Angela Davis, Blues e femminismo nero – Andrea Bernardini da “Corriere Romagna”
Questo bel libro di Angela Davis, attivista del movimento afroamericano e paladina del femminismo e dell’intersezionalità, ha i contorni di un affresco, capace di fare i conti con quella dimensione “sovversiva” rappresentata, all’interno di un genere come il blues, da cantanti quali Gertrude “Ma” Rainey, Bessie Smith e Billie Holiday. “Blues e femminismo nero” (Alegre), infatti, indaga il modo in cui il blues femminile infranse i rigidi tabù sulle rappresentazioni della sessualità che caratterizzavano i prodotti culturali dell’epoca, contestando gli assunti patriarcali sul ruolo delle donne. Attraverso le loro performance, queste cantanti (qui parleremo di Bessie Smith e di Billie Holiday…) arrivarono a preannunciare una sensibilità femminista, mostrando come il blues potesse sfidare l’ideologia dominante e promuovere forme di coscienza della working class nera.

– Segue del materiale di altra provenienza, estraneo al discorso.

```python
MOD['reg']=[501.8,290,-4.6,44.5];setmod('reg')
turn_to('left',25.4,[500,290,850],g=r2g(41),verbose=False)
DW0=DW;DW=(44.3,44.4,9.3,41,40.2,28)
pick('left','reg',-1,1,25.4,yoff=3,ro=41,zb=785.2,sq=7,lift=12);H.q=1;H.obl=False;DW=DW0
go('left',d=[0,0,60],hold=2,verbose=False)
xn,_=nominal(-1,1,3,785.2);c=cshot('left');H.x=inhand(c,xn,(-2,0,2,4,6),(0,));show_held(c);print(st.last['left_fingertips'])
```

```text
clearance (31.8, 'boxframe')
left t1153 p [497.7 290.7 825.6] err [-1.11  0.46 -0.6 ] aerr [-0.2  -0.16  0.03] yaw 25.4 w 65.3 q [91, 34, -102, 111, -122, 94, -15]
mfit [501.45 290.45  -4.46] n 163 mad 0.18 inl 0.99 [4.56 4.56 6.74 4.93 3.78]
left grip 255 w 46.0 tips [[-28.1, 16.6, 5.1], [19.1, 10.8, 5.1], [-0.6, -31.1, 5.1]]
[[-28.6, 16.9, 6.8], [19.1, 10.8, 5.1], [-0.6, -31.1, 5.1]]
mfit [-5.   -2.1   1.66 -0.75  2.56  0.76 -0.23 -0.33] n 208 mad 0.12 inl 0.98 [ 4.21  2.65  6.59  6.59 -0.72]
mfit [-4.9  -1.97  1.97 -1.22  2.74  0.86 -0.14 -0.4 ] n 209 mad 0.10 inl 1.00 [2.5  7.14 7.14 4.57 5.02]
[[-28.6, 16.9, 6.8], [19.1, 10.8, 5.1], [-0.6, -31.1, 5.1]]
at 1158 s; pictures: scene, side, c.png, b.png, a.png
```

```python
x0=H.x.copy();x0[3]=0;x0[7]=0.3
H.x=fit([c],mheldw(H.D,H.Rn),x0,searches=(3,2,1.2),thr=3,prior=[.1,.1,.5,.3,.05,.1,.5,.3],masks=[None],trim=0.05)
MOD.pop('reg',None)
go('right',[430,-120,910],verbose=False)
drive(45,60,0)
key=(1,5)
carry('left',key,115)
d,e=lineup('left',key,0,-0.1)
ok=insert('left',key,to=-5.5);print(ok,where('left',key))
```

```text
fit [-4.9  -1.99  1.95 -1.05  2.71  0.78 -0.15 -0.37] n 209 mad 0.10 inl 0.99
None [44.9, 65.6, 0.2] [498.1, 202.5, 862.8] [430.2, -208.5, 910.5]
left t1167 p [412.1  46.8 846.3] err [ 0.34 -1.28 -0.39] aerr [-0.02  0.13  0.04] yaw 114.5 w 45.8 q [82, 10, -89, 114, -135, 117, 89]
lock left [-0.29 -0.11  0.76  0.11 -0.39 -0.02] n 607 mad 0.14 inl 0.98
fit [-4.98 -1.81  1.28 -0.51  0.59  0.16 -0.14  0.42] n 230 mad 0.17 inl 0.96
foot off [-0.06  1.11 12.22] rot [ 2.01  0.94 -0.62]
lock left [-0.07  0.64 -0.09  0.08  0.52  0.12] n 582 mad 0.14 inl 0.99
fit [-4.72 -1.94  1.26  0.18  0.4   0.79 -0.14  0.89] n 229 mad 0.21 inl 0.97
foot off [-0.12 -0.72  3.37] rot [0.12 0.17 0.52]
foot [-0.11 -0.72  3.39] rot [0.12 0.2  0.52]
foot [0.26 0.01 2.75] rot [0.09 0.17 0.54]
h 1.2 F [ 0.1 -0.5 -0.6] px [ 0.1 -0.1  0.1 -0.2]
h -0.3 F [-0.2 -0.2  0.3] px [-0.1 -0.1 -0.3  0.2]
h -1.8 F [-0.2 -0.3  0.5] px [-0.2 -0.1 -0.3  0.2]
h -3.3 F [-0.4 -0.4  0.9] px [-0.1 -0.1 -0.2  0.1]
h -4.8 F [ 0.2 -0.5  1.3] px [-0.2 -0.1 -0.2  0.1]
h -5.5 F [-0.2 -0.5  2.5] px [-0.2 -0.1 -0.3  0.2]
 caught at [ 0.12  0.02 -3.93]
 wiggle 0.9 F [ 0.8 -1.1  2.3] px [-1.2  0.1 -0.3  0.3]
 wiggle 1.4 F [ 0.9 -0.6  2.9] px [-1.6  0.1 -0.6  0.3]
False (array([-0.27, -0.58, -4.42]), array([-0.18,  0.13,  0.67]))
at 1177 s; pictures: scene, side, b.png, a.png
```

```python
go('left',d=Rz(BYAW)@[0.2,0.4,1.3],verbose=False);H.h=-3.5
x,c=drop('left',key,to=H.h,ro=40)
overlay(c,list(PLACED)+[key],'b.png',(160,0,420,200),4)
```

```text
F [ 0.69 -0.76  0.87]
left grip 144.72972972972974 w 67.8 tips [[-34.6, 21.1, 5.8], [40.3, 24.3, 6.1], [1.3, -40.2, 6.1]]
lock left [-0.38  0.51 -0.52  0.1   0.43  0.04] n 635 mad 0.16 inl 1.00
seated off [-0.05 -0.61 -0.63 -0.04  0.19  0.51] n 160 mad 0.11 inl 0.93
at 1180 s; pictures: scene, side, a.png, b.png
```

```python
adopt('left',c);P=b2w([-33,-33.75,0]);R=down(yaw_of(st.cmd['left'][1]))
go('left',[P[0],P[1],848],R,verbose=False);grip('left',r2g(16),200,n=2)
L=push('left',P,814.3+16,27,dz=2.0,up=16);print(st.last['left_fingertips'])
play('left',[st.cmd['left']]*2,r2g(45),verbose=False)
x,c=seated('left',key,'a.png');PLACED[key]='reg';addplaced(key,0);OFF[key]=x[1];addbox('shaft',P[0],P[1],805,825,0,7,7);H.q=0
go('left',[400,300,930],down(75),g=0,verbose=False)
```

Bessie Smith, che registrò i suoi primi dischi nel 1923 e continuò a cantare fino al 1937, è stata un punto di riferimento per intere generazioni di cantanti e grazie a lei il blues è diventato un’arte. I brani da lei incisi mettono in luce tutta la sua forza espressiva. La vocalist di Chattanooga era in grado di ricreare secondo un approccio originale la frase musicale. Basti pensare alla maniera poco prevedibile in cui segmentava le frasi per prendere il respiro, al modo in cui poggiava gli accenti su determinate parole, trascinandone altre, ad alcuni eccezionali portamenti. Per non dire dell’assoluta padronanza dell’intonazione e della sua abilità nel dare al discorso scorrevolezza e continuità. <<Spregiudicata e indipendente, la Smith cantò con “scandalosa” naturalezza frasi come “datemi un boccale e una bottiglia di birra”>> (Giuseppe Videtti). Le sue interpretazioni, altrettante espressioni di autenticità emotiva, erano talmente drammatiche che si stenta a trovare lo stesso pathos in molte cantanti di oggi. Sulla sua lapide Janis Joplin, appassionata cultrice della Smith, fece scrivere: “La cantante di blues più grande del mondo non smetterà mai di cantare”.
Per passare ad un’altra protagonista di questo libro, Billie Holyday, la sua voce si può considerare una delle massime espressioni del canto jazz (un jazz profondamente radicato nella tradizione blues…). Un modo di cantare, quello della vocalist di Baltimora, dalla qualità ellittica, che evidenziava una propensione a sottrarre. È facile notare, rispetto al materiale sottoposto alla sua attenzione, come l’artista americana spesso tendesse a cambiare le note per muoversi in un ambito più ristretto; e come riuscisse sempre a trovare la timbrica giusta per ogni zona melodica. “Nelle canzoni da lei interpretate – ha scritto Demètre Ioakimidis – si trovano i procedimenti per mezzo dei quali la Holiday (la cui voce, non dotata di una grande estensione, era caratterizzata da una vena dolente, a tratti drammatica, n.d.r.) trasformava una melodia: l’accentazione di certe note, che faceva precedere da brevi silenzi che attiravano su di esse l’attenzione; l’affrancamento, in rapporto al tempo, della frase, cominciata generalmente con un leggero ritardo su quello: un effetto da cui ella ricavava un considerevole swing; le improvvise opposizioni dei registri; o la combinazione di questi due ultimi effetti. Si resta colpiti dal modo in cui ‘pensava’ i suoi vocali: lo faceva molto più alla maniera di uno strumentista che a quella di una cantante”. La Holiday ha incarnato l’alchimia tra innocenza e vita vissuta che qualsiasi ascoltatore può condividere, tanto più in anni difficili e apparentemente viziati dall’aridità come questi, rispetto ai quali la sua vocalità è in grado di far capire e “sentire” tanto.
Come avrebbe detto Audre Lorde – scrive Raffaella Baritono nella prefazione a “Blues e femminismo nero” – occorreva trasformare il “silenzio in linguaggio e azione. Rompere il silenzio è gettare un ponte fra alcune di quelle differenze fra di noi, perché non è la differenza a immobilizzarci, ma il silenzio. E ci sono così tanti silenzi da rompere”. Gertrude “Ma” Rainey, Bessie Smith, Billie Holiday, ci avverte Angela Davis, quel silenzio lo avevano rotto con le loro canzoni e il loro vissuto, sostituito da voci di denuncia, di speranza e anche di rabbia, spesso dolente ma non per questo meno “produttiva” perché permetteva di creare uno spazio di presa di coscienza e di resistenza, denunciando le condizioni di oppressione, la povertà, le disuguaglianze, la violenza patriarcale, l’eterosessismo.